What smouldering senses in death's sick delay
Or seizure of malign vicissitude
Can rob this body of honour, or denude
This soul of wedding-raiment worn to-day?
For lo! even now my lady's lips did play
With these my lips such consonant interlude
As laurelled Orpheus longed for when he wooed
The half-drawn hungering face with that last lay.
I was a child beneath her touch,--a man
When breast to breast we clung, even I and she,--
A spirit when her spirit looked through me,--
A god when all our life-breath met to fan
Our life-blood, till love's emulous ardours ran,
Fire within fire, desire in deity.



Der Kuss

Welch weich Gefühl mag in der Todesstunde schwelen;
Welch ein Gefühl würd' uns nach Schicksalsschlägen fehlen;
Was könnte je dem Körper seine Ehre stehlen,
entrisse je das Brautkleid einer treuen Seele?

Da meiner Dame Lippe gerade, wie man sieht,
an meinem Mund zu einem Zwischenspiel gelangte,
ganz wie es Orpheus als er selber litt verlangte,
mit ausgezehrter Miene, mit dem letzten Lied.

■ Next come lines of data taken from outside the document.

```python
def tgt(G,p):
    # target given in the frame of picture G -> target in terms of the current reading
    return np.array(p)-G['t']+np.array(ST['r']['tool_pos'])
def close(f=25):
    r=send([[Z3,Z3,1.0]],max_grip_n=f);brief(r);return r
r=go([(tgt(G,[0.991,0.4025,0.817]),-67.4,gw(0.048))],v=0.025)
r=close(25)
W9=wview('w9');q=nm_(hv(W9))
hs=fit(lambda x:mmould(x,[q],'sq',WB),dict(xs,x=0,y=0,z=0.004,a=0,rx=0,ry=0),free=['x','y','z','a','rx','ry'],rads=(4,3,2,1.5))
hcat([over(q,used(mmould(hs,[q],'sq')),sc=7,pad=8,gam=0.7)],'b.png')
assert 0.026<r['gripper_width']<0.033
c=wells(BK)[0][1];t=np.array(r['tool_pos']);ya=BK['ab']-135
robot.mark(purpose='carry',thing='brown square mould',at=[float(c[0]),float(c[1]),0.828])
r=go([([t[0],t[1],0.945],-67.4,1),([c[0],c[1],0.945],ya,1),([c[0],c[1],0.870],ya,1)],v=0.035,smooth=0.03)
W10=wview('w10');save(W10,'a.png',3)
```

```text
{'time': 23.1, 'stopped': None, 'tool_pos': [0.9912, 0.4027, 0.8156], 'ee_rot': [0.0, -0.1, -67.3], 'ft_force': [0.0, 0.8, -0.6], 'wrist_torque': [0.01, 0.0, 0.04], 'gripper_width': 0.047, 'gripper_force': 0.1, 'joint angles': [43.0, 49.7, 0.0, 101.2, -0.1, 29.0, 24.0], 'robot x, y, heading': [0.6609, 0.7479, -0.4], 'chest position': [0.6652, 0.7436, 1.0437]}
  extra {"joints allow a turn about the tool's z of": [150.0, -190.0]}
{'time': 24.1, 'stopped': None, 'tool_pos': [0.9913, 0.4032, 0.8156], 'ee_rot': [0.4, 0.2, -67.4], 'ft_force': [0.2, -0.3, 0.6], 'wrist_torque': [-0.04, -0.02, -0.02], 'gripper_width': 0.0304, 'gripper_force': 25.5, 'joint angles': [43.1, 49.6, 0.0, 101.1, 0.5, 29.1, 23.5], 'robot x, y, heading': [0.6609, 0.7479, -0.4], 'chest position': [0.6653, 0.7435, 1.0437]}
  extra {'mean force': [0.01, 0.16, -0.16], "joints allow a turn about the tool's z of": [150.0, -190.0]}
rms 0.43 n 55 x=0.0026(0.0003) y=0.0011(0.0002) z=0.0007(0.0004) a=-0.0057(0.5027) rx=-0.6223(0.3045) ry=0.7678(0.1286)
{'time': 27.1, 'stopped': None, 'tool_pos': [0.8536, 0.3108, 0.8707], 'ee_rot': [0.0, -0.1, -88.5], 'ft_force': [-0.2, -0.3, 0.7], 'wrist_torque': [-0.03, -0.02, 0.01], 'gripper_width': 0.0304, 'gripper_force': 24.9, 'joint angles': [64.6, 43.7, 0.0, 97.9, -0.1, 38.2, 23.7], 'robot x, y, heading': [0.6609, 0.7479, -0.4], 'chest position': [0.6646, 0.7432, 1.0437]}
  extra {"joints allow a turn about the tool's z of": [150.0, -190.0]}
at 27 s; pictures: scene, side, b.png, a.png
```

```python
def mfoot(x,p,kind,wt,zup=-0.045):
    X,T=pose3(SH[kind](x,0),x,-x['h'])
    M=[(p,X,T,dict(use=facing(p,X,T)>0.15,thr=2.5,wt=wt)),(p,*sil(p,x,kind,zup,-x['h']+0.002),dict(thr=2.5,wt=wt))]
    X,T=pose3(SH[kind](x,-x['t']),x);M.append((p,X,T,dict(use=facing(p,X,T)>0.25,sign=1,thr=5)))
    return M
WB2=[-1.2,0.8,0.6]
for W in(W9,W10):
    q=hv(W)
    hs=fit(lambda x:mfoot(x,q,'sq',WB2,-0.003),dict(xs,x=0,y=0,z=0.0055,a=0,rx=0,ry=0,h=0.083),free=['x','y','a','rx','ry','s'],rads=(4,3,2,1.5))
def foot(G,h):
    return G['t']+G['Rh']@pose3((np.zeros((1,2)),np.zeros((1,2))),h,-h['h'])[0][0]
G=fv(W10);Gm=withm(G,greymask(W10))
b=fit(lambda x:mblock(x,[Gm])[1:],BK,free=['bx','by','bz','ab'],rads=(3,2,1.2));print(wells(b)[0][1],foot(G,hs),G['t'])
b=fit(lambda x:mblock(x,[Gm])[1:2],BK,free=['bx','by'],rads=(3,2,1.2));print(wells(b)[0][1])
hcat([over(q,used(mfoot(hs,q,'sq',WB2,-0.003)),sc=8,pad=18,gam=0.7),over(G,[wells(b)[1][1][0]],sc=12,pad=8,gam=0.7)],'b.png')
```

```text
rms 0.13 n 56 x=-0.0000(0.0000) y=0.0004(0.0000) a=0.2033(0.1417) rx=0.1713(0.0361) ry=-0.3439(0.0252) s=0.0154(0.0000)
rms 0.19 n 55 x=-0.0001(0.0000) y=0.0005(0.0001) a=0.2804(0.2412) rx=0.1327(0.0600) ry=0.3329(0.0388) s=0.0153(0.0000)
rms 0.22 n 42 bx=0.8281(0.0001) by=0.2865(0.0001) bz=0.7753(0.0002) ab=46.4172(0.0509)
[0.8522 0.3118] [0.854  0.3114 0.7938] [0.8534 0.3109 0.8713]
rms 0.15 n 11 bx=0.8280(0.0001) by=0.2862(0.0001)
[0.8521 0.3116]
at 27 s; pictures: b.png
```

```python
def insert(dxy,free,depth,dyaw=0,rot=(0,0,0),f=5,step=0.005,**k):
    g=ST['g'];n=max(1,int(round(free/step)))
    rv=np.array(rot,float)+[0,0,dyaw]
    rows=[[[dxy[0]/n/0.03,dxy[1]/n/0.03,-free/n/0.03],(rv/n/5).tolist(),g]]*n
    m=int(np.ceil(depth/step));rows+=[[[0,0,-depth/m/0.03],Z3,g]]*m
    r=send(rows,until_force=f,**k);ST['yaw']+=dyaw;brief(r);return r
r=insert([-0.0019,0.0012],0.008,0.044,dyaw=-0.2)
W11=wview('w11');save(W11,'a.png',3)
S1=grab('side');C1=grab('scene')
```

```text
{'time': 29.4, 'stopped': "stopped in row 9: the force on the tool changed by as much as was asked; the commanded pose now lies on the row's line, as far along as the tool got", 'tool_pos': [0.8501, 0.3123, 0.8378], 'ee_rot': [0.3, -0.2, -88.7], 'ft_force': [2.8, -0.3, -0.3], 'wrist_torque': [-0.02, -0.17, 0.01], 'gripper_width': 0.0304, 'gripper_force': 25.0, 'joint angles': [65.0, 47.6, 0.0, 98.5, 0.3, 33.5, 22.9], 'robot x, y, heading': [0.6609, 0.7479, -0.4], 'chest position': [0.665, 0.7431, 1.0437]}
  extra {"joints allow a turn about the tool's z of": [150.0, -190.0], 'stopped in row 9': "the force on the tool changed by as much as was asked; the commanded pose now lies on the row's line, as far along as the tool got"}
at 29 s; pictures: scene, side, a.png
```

Ich bin ein Kind, rührt sie mich wieder zärtlich an;
Umklammern wir uns Brust an Brust, bin ich ein Mann.
Ich bin ein Geist, durchweht mich ihres Geises Lächeln,

und wir sind Götter uns den Atem zuzufächeln.
Im Lebensblut läuft unsre heiße Glut zusammen,
ein Brand, entfacht von göttlicher Verlangen Flammen.
Der Anspruch ihn auszudrücken, schärft auch den Eindruck.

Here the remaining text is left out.